June 28, 2005
Fair and Orderly Markets
Posted by Caroline Bradley

The story of Citigroup's trades in European Government bonds last summer seems to have wound up as the Financial Services Authority ordered Citigroup Global Markets Limited (CGML) to pay up a “fine” of £13.9 million (around $25m), made up of a penalty of £4 m and a “relinquishment of profits” of £9,960,860. The details of what the FSA found are here. Traders at CGML decided they had found a neat way to make profits through a combination of buying futures and selling bonds (they called their trading strategy “Dr Evil”). On one day in August 2004 they went too far and found they had to cover short positions by buying bonds at prices lower than those they had just sold them for (what luck! - well, no- people noticed). This behaviour reduced confidence in MTS, the trading platform (no kidding). According to the FSA, the trading strategy was not considered by Compliance, Legal or independent Risk Management at CGML before it was implemented, one of the traders was not not registered with Eurex, so unauthorised trading occurred, and the only market abuse training CGML had held was on 1 December 2001 (although CGML did have some material available about market abuse). The FSA concluded that CGML failed to comply with Principle 2 in failing to act with due skill care and diligence and noted that CGML was making improvements to its compliance procedures. The FSA characterised CGML’s breach as serious, although CGML did not deliberately set out to disrupt the trading platform, and was not reckless. Citigroup's Charles Prince said that:

Citigroup is committed to maintaining the highest standards of business ethics, to advancing best practice leadership in all its businesses and to fostering a culture of compliance that is second to none.

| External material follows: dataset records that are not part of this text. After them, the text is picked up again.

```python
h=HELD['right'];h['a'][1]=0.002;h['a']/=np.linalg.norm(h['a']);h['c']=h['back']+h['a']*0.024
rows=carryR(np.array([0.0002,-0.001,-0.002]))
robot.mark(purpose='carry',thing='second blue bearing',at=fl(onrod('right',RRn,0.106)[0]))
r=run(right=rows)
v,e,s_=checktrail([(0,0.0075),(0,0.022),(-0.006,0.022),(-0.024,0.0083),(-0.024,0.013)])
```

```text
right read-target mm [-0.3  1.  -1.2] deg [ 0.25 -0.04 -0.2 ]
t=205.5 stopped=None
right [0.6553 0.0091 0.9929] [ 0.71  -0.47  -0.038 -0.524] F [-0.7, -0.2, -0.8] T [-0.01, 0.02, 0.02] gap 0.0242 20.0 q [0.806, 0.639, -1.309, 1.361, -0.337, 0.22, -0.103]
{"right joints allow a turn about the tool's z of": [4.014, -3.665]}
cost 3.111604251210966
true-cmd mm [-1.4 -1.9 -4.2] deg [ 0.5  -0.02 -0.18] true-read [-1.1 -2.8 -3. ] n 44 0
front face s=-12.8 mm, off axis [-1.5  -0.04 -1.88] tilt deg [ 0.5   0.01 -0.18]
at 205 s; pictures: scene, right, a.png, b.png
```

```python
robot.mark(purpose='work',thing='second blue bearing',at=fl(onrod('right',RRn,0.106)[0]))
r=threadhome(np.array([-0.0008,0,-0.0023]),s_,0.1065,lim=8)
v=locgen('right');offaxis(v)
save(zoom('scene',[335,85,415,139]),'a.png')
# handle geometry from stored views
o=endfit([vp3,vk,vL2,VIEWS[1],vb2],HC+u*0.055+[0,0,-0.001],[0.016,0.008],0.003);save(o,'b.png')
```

Presumably Prince doesn't mean that Citigroup's culture of compliance last summer was second to none (or perhaps he does).

Well, the embarrassment is probably more significant than the fine (most of the payment is after all disgorgement) but the FSA did a good job of minimising the embarrassment. Perhaps they have been taking the literature on negotiated governance too seriously.

After reading the FSA's Final Notice on the CGML matter I'm struck by the contrast between this decision and the FSA's regular recitation of its commitment to maintaining efficient, orderly and clean markets. Perhaps what they should really be saying is markets that are a little grubby round the edges, but basically clean.